Mais do que a dimensão do investimento, importa compreender o que este projeto representa: uma infraestrutura capaz de aproximar a academia, as empresas e a sociedade, de transformar conhecimento em soluções concretas e de reforçar a capacidade de inovação da economia regional. O B-CRIC demonstra, assim, que o crescimento da instituição não acontece de costas voltadas para o território, mas em diálogo permanente com as suas necessidades e potencialidades.

Falar das instituições de ensino superior da região é falar de investigação, inovação e competitividade. Mas é também falar de coesão territorial. Num tempo em que Portugal enfrenta exigentes desafios demográficos, económicos e sociais, investir no ensino superior significa reforçar a capacidade do país para criar valor, reter talento e competir num mundo em rápida transformação.

Fazê-lo a partir dos territórios, valorizando as suas especificidades e permitindo que milhares de jovens estudem perto das suas famílias e construam o seu futuro sem terem necessariamente de abandonar a região, é uma condição essencial para um desenvolvimento mais equilibrado. Uma instituição de ensino superior não forma apenas diplomados: cria ecossistemas de conhecimento, atrai investimento, estimula a inovação e abre novas possibilidades para as gerações seguintes.

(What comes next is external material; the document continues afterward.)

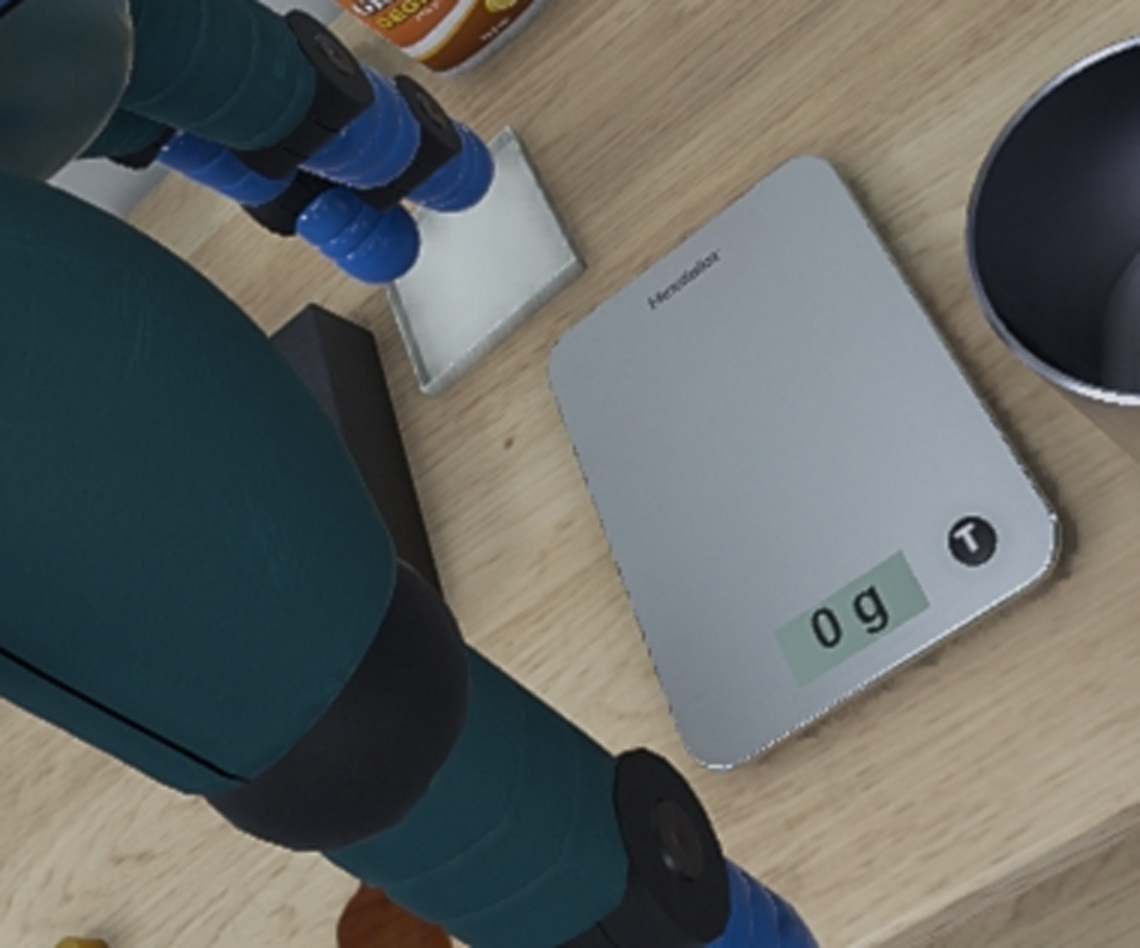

A transformação da UPCA acompanha também a evolução do território onde nasceu. Basta olhar para o que era Barcelos há trinta anos e para o que é hoje: um concelho mais qualificado, dinâmico, inovador e atrativo. Essa mudança resulta naturalmente de múltiplos fatores, mas o contributo da instituição para o desenvolvimento económico, social e cultural do território é inegável.

A UPCA entra agora numa nova etapa. A mudança de designação não representa um ponto de chegada, mas o reconhecimento do caminho percorrido e uma responsabilidade acrescida para o futuro. Ser Universidade Politécnica significa dispor de novas possibilidades, mas significa também renovar o compromisso com a qualidade do ensino, a investigação, a inovação e o serviço à comunidade.

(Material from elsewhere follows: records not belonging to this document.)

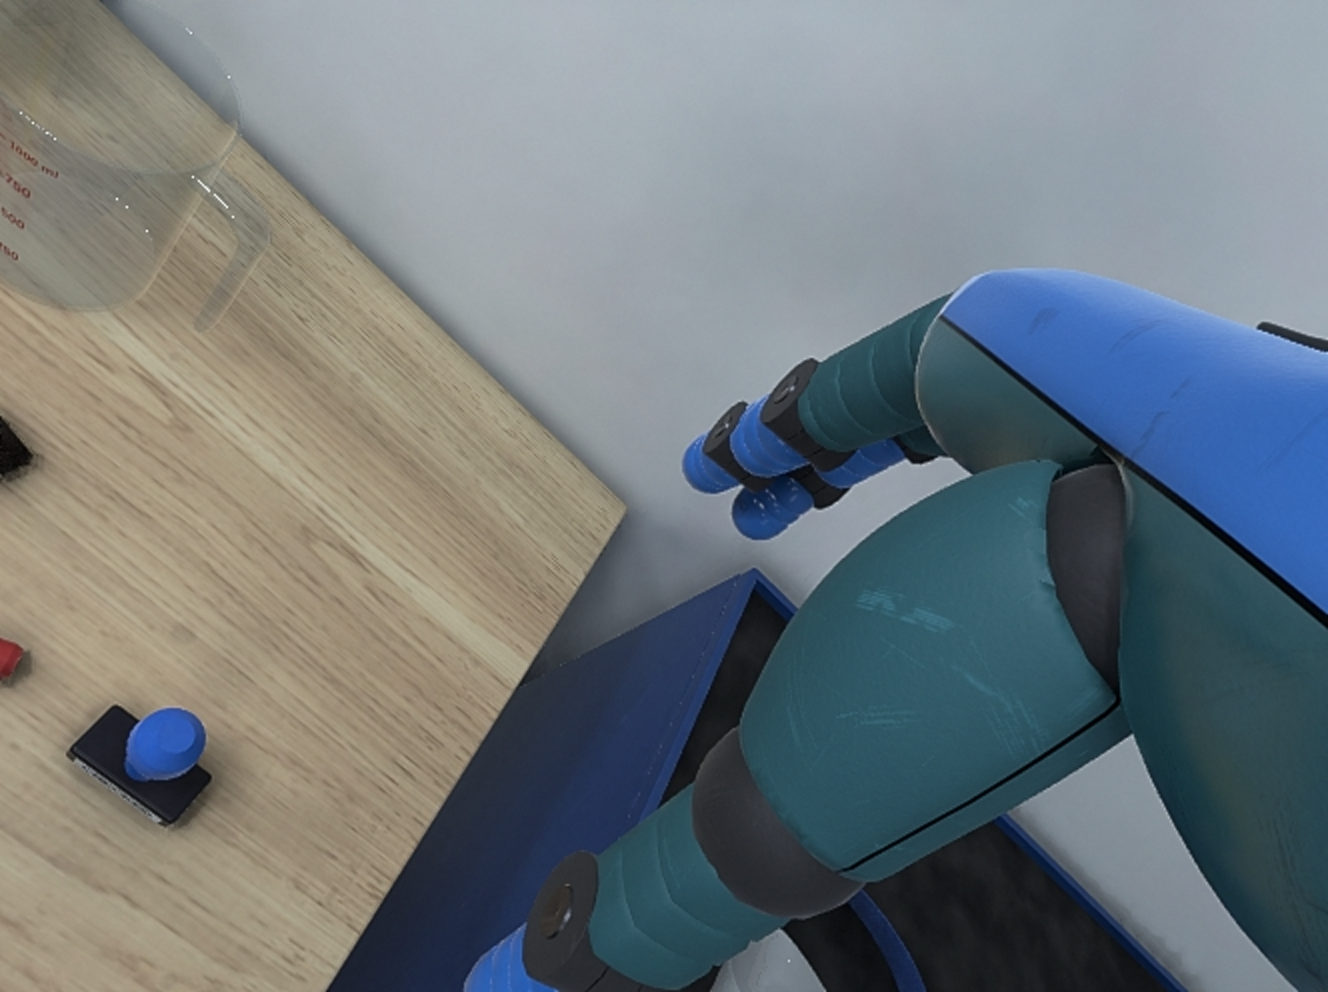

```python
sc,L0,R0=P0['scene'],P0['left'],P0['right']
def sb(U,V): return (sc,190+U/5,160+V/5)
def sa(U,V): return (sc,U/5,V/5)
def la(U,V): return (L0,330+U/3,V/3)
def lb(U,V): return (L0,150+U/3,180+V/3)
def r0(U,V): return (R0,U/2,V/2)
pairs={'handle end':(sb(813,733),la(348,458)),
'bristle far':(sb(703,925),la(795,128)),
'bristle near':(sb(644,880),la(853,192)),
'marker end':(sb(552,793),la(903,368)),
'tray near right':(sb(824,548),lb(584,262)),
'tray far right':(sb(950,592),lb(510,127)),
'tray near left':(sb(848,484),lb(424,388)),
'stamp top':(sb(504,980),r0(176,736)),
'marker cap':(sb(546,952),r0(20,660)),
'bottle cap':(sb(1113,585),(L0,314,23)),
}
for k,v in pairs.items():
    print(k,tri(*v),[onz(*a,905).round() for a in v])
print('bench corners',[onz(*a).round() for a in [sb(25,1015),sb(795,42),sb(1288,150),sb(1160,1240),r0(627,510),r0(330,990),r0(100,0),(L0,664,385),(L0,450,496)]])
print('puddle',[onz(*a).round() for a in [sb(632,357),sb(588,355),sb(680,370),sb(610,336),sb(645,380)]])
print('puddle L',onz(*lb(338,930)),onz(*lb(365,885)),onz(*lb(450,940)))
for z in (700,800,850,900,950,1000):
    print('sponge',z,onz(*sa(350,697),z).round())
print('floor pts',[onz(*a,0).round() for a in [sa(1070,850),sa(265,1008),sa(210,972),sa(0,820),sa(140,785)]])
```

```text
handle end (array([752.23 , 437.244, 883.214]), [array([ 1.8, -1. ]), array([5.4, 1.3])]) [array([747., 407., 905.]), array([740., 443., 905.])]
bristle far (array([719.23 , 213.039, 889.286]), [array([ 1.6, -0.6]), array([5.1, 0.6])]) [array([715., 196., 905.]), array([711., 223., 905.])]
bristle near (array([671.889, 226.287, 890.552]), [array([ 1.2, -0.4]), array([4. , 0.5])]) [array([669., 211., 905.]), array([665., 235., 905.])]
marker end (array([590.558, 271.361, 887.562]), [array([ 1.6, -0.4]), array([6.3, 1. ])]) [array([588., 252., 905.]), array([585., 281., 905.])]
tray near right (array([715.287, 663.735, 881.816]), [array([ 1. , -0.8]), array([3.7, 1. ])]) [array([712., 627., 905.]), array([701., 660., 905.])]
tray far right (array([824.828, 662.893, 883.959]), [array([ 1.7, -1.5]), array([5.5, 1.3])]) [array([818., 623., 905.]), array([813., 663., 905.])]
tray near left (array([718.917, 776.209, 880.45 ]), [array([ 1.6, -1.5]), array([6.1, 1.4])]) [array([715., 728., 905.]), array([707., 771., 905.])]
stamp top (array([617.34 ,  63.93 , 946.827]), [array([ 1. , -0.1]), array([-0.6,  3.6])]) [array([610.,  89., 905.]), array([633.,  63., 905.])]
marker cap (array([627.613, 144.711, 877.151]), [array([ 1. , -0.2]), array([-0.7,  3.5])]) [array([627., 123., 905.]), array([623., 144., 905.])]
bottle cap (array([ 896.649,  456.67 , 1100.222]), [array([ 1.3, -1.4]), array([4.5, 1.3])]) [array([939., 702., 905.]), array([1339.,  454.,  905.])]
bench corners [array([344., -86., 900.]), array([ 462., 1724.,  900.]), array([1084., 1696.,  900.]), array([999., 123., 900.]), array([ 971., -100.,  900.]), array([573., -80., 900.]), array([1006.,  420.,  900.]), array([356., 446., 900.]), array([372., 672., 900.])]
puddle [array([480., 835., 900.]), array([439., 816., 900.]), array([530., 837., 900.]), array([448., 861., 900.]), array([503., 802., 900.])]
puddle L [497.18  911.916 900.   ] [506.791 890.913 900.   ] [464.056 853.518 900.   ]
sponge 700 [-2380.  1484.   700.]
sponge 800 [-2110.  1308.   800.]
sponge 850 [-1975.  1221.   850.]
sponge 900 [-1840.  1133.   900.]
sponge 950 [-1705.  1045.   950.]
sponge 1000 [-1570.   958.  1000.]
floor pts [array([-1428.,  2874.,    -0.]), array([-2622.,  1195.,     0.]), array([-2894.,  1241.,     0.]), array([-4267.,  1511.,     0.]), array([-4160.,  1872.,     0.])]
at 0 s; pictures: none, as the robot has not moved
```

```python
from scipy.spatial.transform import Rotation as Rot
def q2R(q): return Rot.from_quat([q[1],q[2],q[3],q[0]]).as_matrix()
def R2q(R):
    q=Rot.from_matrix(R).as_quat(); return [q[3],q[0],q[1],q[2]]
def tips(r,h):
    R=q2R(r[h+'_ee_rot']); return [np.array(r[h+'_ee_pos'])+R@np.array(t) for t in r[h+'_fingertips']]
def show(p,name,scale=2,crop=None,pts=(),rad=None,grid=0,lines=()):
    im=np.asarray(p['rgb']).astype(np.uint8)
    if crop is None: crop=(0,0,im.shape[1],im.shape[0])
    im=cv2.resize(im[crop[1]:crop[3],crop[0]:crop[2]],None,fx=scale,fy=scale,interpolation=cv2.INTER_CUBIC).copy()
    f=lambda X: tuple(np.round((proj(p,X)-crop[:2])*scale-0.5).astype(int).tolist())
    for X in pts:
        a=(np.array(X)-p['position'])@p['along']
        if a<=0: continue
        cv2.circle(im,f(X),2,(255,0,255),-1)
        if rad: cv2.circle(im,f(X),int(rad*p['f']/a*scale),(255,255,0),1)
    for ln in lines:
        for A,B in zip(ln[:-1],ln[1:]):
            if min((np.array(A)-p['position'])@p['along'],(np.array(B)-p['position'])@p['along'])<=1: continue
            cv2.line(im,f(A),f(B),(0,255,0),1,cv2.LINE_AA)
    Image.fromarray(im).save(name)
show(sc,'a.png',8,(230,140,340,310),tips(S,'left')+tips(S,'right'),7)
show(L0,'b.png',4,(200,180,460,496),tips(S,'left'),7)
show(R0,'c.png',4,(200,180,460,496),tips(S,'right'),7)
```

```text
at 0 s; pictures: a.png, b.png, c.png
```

Como docente, sinto esta conquista com particular orgulho. Como minhoto, vejo nela mais uma demonstração da qualidade, da capacidade e da ambição de uma região que continua a afirmar-se.

Toda a comunidade académica está, por isso, de parabéns pelo trabalho realizado e pelo compromisso que diariamente mantém com a formação das novas gerações e com o desenvolvimento do território.

A UPCA tem uma nova designação, mas conserva a identidade que construiu o seu percurso: uma instituição próxima, ambiciosa, ligada à região e aberta ao futuro. É nessa identidade que reside a força do que já alcançou e a confiança naquilo que ainda poderá alcançar.